In a negative interest world Bitcoin may also become the world’s preferred currency?
Central Banks Have Failed in Europe and Japan
Japan and Europe have led the way on this failed policy. According to an August 14 article in The Japan Times on the topic, the only apparent benefit has been the devaluation of currencies against the US Dollar and even that trade benefit has eroded for Japan:
“The impact on growth and inflation has been even more mixed.”
In the eurozone, average corporate borrowing costs slipped to 1.6 percent in June from 2.8 percent at the time the ECB adopted negative rates in June 2014. Although economic growth initially boomed, it is now close to stagnating, having increased just 0.2 percent quarter on quarter from April to June. Inflation, which the ECB wants to keep below but close to 2 percent, hit a 17-month low of 1.1 percent in July, missing the target since 2013.

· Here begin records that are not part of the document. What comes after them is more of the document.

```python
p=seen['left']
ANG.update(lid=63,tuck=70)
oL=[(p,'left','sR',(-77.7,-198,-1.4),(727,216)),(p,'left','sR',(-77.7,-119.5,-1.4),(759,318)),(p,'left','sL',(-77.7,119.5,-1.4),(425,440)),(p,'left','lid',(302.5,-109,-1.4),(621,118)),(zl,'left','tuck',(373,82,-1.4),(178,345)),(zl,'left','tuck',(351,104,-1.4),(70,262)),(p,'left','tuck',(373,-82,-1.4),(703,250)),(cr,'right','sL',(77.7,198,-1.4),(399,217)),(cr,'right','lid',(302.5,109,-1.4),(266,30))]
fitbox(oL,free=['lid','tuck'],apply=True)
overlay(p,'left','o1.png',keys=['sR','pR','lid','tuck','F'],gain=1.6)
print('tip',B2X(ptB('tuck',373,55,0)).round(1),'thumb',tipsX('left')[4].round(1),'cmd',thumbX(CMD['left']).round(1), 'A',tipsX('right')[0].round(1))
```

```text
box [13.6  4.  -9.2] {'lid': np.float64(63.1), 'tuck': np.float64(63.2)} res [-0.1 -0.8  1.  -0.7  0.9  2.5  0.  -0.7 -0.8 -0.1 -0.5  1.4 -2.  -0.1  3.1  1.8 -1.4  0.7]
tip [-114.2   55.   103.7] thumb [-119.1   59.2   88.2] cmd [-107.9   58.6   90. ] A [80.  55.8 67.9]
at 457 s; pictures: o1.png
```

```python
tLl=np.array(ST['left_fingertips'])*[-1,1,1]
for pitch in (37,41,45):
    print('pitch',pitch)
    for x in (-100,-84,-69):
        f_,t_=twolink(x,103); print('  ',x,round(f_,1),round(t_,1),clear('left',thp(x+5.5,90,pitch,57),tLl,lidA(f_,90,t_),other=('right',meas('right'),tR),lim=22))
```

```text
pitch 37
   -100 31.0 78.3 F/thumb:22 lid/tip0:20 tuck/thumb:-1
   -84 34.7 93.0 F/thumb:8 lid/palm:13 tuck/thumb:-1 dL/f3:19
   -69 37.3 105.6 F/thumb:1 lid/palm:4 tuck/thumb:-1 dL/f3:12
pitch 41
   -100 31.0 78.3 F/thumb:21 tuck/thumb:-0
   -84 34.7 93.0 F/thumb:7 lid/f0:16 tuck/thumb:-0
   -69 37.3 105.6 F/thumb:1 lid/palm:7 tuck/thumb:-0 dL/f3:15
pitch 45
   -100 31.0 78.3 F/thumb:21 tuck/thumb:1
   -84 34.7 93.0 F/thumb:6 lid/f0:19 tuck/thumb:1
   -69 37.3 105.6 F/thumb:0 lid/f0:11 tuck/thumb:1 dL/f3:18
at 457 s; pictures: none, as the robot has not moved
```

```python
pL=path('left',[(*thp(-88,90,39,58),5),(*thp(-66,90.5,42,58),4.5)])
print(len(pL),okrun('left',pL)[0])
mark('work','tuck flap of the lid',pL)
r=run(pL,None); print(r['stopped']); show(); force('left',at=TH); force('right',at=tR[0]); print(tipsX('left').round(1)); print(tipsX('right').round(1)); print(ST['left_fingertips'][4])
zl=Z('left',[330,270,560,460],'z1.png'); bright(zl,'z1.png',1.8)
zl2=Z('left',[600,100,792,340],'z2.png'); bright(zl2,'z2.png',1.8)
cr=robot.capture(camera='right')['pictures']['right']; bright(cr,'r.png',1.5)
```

The benefits have also been questionable in Japan, where years of heavy money-printing had already pushed rates near zero. Bank lending rates, which were at 0.80 percent when the BOJ adopted negative rates in January 2016, stood at 0.75 percent in June.
Japan’s economy grew a meager 0.4 percent quarter-on-quarter from April to June, slower than 0.7 percent in the first quarter of 2016. Annual core consumer inflation stood at 0.6 percent in June, remaining distant from the BOJ’s 2 percent target.”
For Me Negative Rates Are Deflationary
I don’t think negative rates will work. They are so Bizarro, they would frighten me into Bitcoin, or maybe even Facebook’s Libra. One thing is for sure I am not going to buy a house because someone is paying me to borrow mortgage money. It immediately makes me think the money isn’t worth anything which suggests I will wait and see what happens. This is DEFLATIONARY and it is every politician’s worse nightmare–wrong Bizarro answer for central banks desperate for INFLATION.
When convention is flipped on its head and investors are looking for their yield in the stock market and their long term capital appreciation in the bond market you know central banks may have lost control.